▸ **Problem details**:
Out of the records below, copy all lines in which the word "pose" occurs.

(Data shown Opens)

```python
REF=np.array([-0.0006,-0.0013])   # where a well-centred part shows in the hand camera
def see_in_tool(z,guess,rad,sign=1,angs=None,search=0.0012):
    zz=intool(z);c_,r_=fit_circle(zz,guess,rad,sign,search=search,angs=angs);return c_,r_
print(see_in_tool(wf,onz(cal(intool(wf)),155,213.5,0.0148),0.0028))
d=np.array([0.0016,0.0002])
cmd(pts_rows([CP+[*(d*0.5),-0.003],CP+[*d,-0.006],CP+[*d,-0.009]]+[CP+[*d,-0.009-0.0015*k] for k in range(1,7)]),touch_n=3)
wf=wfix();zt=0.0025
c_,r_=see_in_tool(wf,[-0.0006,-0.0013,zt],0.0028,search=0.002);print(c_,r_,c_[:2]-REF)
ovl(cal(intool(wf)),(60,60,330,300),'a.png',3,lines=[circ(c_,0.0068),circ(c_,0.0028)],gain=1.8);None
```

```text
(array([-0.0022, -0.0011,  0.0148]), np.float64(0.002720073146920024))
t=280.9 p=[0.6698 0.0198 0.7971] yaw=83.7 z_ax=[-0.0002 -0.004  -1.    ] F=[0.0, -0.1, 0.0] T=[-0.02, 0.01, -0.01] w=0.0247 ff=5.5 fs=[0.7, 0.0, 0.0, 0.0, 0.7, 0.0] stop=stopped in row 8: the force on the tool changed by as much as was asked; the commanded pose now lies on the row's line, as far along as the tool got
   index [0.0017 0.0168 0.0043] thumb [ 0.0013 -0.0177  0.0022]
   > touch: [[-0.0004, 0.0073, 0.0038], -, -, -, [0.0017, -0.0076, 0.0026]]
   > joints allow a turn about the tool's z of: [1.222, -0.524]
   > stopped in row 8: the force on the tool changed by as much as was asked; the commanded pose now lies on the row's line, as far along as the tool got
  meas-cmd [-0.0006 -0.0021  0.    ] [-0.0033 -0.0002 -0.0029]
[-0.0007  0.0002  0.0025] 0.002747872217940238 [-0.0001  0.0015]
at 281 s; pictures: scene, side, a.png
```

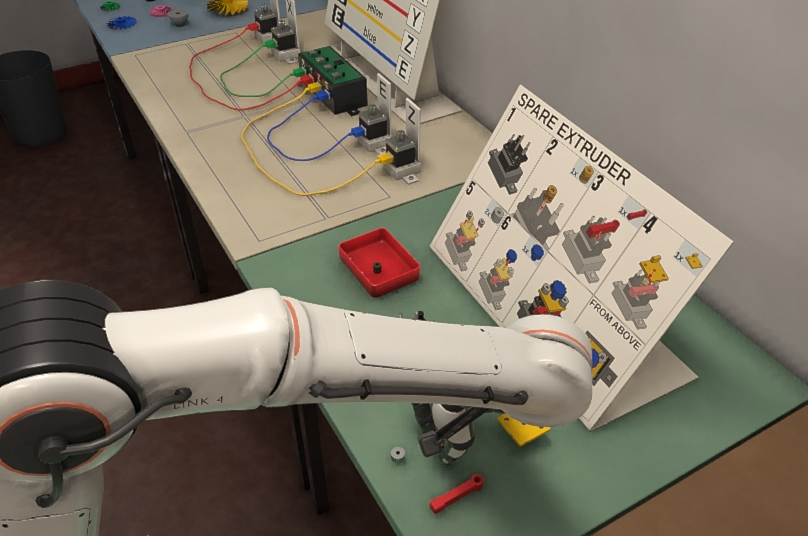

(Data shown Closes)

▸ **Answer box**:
t=280.9 p=[0.6698 0.0198 0.7971] yaw=83.7 z_ax=[-0.0002 -0.004  -1.    ] F=[0.0, -0.1, 0.0] T=[-0.02, 0.01, -0.01] w=0.0247 ff=5.5 fs=[0.7, 0.0, 0.0, 0.0, 0.7, 0.0] stop=stopped in row 8: the force on the tool changed by as much as was asked; the commanded pose now lies on the row's line, as far along as the tool got
   > stopped in row 8: the force on the tool changed by as much as was asked; the commanded pose now lies on the row's line, as far along as the tool got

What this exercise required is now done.